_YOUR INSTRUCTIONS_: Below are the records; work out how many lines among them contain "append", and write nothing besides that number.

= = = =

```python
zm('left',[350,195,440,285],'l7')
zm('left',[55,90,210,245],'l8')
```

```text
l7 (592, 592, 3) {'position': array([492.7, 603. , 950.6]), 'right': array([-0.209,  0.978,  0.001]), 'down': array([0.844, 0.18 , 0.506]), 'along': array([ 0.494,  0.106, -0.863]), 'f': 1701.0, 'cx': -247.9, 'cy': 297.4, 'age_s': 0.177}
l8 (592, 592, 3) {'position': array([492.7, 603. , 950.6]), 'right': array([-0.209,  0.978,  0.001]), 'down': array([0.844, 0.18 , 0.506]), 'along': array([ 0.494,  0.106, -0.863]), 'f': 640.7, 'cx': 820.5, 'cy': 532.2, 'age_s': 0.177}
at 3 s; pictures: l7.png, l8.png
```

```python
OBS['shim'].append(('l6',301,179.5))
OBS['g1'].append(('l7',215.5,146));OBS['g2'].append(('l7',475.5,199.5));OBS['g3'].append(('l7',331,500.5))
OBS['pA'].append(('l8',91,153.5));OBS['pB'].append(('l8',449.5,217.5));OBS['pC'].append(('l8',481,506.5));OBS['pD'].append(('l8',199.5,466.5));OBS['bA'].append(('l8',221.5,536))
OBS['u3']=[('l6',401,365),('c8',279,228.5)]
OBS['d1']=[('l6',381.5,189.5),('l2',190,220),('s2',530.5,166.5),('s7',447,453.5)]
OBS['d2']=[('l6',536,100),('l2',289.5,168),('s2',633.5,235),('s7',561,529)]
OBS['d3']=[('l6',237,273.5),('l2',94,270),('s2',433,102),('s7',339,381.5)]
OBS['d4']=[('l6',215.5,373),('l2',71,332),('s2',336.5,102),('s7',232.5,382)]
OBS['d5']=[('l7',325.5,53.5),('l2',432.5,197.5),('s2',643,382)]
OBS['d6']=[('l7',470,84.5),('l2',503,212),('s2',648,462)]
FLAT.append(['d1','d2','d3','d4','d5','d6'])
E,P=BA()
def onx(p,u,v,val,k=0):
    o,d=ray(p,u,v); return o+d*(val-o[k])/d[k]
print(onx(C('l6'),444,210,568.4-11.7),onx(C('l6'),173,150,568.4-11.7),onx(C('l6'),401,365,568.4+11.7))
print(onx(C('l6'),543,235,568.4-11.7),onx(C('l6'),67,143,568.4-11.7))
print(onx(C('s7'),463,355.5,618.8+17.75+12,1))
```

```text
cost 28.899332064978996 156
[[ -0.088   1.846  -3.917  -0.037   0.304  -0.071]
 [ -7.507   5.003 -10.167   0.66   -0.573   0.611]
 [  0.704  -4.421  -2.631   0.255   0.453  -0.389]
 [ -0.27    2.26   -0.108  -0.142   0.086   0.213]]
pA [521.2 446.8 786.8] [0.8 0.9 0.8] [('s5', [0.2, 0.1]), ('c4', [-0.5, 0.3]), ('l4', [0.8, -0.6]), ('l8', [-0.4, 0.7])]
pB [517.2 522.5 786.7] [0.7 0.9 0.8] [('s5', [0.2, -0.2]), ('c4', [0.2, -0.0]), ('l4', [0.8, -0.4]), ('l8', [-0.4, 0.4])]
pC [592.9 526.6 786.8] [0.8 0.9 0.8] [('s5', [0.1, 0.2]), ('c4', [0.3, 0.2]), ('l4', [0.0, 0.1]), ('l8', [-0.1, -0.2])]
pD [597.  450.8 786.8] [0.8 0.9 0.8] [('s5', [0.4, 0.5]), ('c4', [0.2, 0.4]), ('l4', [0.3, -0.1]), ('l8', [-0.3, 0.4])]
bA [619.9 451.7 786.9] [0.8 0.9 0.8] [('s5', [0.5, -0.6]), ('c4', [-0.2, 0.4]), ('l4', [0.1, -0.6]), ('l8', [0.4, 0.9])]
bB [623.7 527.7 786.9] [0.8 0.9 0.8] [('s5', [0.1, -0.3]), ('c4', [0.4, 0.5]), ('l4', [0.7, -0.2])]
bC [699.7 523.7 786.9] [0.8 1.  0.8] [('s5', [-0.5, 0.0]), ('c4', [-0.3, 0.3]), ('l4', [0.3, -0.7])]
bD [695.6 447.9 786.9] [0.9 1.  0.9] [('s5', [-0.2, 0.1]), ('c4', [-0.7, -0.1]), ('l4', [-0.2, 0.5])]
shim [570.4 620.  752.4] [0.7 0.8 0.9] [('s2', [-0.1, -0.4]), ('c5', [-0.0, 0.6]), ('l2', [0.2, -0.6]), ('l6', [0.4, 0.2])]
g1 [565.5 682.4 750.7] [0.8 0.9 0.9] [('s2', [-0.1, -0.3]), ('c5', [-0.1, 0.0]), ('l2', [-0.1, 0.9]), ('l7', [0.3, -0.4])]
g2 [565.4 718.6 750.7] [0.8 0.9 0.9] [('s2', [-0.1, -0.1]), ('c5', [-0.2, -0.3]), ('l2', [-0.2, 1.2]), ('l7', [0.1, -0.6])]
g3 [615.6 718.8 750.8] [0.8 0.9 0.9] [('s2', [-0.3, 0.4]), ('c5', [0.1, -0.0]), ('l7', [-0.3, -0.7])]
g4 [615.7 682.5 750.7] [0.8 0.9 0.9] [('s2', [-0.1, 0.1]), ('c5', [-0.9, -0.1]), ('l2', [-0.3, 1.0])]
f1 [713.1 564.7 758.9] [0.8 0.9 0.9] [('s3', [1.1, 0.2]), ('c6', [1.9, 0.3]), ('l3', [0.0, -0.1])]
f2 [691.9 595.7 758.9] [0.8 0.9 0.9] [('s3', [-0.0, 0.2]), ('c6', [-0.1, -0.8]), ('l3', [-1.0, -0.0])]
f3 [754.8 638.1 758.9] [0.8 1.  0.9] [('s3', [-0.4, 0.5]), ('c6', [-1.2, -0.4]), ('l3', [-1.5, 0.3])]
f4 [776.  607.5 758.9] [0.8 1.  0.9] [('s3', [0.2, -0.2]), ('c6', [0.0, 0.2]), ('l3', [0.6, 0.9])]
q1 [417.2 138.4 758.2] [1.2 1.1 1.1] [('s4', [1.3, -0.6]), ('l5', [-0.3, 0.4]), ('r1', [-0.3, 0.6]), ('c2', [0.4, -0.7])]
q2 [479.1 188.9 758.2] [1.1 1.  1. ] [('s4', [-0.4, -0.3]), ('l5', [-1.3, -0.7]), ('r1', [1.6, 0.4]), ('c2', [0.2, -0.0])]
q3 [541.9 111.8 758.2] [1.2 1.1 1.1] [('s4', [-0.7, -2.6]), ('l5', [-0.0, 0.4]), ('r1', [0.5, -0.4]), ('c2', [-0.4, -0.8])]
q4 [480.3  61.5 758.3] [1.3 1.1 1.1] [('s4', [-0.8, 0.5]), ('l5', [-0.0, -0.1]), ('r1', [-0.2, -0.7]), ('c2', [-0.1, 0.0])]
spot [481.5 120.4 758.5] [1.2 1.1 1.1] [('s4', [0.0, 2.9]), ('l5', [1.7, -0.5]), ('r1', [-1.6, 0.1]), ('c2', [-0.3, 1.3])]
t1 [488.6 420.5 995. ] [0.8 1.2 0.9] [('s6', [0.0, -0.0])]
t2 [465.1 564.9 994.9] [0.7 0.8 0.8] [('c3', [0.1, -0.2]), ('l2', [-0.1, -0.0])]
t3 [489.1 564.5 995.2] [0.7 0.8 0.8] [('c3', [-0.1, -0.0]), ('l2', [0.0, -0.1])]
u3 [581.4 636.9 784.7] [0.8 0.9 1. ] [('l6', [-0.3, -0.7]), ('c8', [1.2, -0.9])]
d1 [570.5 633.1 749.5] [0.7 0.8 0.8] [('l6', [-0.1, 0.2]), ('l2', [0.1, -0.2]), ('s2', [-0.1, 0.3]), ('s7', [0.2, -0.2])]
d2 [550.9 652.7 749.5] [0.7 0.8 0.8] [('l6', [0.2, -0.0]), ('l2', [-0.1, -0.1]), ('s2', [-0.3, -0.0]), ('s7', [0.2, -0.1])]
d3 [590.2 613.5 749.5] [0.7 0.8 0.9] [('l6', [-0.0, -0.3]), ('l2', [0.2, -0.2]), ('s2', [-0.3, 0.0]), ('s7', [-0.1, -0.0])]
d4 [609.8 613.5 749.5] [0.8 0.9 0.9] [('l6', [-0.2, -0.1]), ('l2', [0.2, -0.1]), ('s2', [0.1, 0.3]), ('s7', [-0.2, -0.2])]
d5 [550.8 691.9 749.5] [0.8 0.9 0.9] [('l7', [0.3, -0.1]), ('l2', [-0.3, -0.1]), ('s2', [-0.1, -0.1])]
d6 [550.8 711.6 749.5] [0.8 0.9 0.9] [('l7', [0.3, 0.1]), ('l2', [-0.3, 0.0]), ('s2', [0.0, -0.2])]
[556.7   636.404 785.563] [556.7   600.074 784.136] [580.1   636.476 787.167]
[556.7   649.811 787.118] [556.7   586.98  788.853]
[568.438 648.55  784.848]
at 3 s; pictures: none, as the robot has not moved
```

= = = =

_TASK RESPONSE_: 4